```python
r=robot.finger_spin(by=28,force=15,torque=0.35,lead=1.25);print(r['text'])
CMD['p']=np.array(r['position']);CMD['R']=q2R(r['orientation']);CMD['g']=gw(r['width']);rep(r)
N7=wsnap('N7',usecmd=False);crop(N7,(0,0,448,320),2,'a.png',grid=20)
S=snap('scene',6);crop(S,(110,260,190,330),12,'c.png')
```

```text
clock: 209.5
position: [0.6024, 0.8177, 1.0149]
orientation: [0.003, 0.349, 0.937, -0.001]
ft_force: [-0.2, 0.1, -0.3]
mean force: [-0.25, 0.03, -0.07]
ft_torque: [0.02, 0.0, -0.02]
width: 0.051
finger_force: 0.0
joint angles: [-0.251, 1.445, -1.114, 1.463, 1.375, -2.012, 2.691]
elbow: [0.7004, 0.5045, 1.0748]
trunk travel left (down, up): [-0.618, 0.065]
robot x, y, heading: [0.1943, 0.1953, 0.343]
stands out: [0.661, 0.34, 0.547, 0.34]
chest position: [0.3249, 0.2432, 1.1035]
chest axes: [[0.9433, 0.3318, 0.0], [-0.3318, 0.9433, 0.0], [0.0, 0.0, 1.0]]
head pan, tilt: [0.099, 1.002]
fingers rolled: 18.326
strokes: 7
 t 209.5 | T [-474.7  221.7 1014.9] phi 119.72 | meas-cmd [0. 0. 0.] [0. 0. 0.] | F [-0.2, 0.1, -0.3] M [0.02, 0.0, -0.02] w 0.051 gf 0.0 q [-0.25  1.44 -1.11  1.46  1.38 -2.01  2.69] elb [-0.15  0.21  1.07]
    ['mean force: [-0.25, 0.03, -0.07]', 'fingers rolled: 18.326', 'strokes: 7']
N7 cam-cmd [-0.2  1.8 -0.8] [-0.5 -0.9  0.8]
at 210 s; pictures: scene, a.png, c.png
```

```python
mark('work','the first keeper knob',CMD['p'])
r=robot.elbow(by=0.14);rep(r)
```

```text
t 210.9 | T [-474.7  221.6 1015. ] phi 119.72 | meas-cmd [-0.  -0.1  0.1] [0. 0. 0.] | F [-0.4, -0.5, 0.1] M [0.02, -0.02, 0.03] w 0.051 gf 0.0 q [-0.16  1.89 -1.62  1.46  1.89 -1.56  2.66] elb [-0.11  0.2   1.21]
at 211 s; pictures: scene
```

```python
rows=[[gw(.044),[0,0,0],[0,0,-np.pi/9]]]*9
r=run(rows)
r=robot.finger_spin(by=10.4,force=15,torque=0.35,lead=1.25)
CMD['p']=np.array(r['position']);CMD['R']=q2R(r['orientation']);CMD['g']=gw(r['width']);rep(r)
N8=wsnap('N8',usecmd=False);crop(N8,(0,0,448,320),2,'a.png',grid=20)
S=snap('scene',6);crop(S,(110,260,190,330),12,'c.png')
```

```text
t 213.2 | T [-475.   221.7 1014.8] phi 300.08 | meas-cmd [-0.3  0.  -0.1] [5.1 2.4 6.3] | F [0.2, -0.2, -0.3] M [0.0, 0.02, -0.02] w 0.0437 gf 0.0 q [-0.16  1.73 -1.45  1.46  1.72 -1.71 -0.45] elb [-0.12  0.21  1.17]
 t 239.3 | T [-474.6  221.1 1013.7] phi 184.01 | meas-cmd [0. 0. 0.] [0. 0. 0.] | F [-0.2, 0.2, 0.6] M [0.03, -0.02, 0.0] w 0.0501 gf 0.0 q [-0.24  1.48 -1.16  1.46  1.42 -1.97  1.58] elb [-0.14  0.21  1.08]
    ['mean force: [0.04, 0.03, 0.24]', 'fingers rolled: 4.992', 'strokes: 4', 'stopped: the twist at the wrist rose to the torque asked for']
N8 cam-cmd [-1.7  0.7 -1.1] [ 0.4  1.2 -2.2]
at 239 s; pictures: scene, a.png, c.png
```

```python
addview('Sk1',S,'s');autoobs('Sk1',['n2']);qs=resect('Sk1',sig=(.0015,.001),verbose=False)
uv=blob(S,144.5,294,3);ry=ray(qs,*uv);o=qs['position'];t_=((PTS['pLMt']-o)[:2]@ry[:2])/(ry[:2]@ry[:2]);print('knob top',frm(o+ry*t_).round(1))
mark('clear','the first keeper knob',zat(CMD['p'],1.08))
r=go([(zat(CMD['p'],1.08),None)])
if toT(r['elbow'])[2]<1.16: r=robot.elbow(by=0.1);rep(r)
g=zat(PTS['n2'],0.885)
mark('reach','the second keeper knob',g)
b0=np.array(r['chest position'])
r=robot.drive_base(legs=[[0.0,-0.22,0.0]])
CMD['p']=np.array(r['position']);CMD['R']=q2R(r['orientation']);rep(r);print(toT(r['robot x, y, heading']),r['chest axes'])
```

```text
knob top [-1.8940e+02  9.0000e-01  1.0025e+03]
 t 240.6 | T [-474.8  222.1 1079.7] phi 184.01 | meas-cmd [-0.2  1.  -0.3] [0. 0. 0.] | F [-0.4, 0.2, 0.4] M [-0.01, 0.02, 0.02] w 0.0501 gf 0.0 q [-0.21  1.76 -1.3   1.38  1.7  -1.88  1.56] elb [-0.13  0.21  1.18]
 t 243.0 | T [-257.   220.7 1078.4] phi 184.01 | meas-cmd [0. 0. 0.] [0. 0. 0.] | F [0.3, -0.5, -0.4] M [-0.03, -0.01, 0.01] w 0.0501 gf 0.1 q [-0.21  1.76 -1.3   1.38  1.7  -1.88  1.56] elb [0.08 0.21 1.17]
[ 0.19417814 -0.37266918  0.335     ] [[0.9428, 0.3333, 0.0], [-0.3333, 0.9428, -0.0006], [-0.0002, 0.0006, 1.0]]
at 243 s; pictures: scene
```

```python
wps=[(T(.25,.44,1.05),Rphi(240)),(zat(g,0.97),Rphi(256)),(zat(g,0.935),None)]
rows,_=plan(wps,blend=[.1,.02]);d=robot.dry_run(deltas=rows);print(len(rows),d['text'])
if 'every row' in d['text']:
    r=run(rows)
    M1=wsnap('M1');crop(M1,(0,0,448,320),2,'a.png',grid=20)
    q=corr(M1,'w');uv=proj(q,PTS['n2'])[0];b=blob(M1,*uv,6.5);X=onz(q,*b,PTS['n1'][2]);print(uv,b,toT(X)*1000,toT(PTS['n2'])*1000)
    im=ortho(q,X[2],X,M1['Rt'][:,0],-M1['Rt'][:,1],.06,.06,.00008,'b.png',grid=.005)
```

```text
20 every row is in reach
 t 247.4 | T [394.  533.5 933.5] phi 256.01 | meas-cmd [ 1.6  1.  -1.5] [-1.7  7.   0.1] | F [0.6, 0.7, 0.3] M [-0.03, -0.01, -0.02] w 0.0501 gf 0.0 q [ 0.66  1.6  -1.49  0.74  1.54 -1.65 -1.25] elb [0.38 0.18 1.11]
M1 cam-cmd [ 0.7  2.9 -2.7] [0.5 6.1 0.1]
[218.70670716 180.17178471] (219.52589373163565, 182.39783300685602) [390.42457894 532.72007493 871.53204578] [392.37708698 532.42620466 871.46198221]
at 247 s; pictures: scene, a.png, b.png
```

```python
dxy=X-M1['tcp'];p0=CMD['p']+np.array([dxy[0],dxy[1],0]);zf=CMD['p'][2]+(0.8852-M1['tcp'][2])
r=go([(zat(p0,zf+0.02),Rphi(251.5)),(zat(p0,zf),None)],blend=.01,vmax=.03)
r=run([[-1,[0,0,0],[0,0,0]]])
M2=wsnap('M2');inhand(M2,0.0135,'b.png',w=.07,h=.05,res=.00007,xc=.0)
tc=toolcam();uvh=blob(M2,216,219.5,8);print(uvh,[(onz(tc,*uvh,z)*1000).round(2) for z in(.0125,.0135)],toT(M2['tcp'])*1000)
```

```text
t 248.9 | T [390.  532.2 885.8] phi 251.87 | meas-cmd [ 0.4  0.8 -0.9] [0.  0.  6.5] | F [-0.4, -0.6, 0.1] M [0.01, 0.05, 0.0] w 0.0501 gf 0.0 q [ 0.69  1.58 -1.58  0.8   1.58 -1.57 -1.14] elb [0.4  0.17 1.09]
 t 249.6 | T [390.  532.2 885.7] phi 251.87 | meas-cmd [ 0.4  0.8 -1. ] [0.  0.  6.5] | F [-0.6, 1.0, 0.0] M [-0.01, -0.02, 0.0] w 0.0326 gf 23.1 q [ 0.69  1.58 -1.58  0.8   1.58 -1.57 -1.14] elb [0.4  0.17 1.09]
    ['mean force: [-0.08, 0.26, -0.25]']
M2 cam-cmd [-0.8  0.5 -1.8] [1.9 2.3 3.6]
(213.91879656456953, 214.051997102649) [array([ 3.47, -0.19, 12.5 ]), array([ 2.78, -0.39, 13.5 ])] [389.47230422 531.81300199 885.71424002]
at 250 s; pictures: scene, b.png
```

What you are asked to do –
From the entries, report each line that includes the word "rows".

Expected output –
rows=[[gw(.044),[0,0,0],[0,0,-np.pi/9]]]*9
r=run(rows)
rows,_=plan(wps,blend=[.1,.02]);d=robot.dry_run(deltas=rows);print(len(rows),d['text'])
    r=run(rows)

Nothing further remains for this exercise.